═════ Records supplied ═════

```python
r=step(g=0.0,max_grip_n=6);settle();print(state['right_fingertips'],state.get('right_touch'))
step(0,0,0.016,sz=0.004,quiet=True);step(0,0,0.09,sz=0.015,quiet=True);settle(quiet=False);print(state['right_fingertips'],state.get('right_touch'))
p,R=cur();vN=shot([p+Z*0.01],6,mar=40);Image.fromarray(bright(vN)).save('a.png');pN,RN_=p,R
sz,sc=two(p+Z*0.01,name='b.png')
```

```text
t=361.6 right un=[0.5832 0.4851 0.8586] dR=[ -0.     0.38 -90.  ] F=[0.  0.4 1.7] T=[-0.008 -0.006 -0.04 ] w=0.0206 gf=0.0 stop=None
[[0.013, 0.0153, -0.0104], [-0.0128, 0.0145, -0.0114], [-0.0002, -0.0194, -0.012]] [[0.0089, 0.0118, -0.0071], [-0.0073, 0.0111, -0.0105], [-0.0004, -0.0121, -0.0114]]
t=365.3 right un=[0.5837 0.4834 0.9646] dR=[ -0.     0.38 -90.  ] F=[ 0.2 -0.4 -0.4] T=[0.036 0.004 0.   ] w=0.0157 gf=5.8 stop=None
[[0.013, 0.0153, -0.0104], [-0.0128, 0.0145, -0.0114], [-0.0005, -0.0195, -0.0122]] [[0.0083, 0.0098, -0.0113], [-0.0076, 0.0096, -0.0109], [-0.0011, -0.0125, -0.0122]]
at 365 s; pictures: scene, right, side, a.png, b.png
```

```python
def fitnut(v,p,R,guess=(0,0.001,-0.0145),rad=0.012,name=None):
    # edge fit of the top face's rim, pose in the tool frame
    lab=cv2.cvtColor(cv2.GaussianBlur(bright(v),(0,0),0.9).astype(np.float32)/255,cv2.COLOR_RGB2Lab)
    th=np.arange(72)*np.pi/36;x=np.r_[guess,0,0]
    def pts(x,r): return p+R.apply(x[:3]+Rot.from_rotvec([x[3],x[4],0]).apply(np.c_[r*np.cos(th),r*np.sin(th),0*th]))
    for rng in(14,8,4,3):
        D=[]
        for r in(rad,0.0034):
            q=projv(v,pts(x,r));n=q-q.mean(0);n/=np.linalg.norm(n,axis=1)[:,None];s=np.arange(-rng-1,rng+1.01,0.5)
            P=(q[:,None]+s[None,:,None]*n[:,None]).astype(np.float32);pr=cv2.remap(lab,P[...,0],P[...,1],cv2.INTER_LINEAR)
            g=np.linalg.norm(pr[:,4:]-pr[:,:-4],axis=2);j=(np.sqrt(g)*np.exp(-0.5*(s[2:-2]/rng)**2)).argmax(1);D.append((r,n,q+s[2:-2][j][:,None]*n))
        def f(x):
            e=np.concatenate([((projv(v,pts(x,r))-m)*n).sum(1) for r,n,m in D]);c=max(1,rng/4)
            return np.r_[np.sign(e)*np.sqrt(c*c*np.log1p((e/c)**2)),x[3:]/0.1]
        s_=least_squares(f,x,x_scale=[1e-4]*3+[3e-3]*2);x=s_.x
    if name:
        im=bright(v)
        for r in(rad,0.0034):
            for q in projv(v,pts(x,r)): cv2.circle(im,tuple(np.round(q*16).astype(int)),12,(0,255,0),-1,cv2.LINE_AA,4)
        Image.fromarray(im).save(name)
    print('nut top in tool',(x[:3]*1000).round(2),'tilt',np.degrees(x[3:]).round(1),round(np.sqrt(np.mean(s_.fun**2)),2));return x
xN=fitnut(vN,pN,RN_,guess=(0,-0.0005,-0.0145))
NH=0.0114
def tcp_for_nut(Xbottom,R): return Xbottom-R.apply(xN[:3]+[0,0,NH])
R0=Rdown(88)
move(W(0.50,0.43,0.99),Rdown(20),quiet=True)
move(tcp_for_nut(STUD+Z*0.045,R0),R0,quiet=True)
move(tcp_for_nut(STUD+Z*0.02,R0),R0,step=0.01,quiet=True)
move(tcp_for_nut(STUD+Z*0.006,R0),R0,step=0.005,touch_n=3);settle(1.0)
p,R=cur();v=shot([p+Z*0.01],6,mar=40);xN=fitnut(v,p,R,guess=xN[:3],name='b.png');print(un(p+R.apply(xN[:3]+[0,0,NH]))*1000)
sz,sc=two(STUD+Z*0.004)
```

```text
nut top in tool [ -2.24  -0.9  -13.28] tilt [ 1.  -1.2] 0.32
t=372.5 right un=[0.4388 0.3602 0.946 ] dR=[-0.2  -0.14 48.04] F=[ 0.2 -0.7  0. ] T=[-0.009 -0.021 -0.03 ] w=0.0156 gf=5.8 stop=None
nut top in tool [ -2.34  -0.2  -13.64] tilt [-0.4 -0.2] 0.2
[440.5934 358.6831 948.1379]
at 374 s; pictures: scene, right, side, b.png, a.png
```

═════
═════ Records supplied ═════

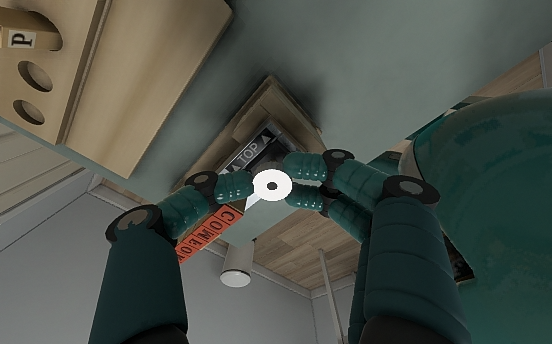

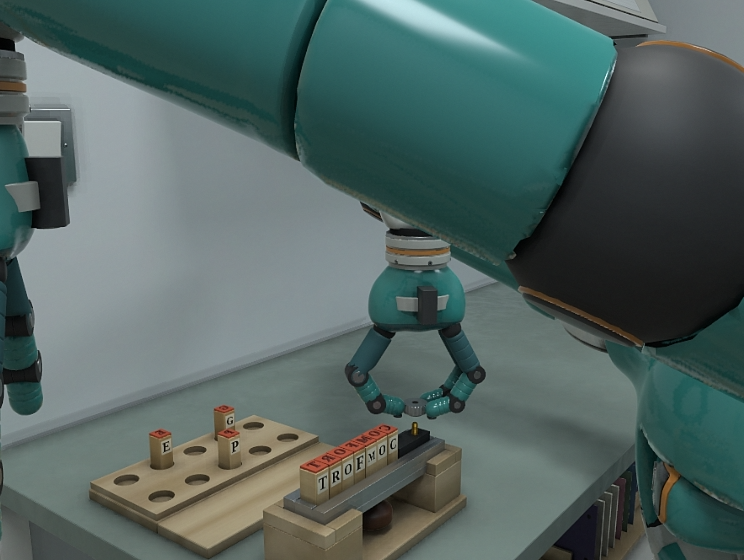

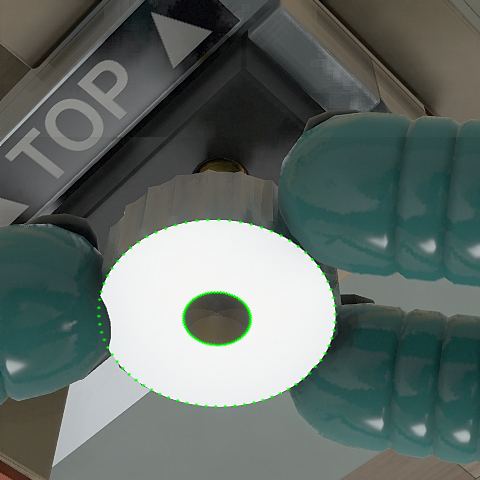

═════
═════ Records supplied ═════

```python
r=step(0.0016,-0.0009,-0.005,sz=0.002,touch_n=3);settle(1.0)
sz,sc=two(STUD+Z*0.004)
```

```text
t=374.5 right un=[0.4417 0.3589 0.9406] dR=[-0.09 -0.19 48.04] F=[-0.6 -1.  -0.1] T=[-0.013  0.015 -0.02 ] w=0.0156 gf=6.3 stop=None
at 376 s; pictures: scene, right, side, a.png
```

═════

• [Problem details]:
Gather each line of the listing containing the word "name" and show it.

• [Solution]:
sz,sc=two(p+Z*0.01,name='b.png')
def fitnut(v,p,R,guess=(0,0.001,-0.0145),rad=0.012,name=None):
    if name:
        Image.fromarray(im).save(name)
p,R=cur();v=shot([p+Z*0.01],6,mar=40);xN=fitnut(v,p,R,guess=xN[:3],name='b.png');print(un(p+R.apply(xN[:3]+[0,0,NH]))*1000)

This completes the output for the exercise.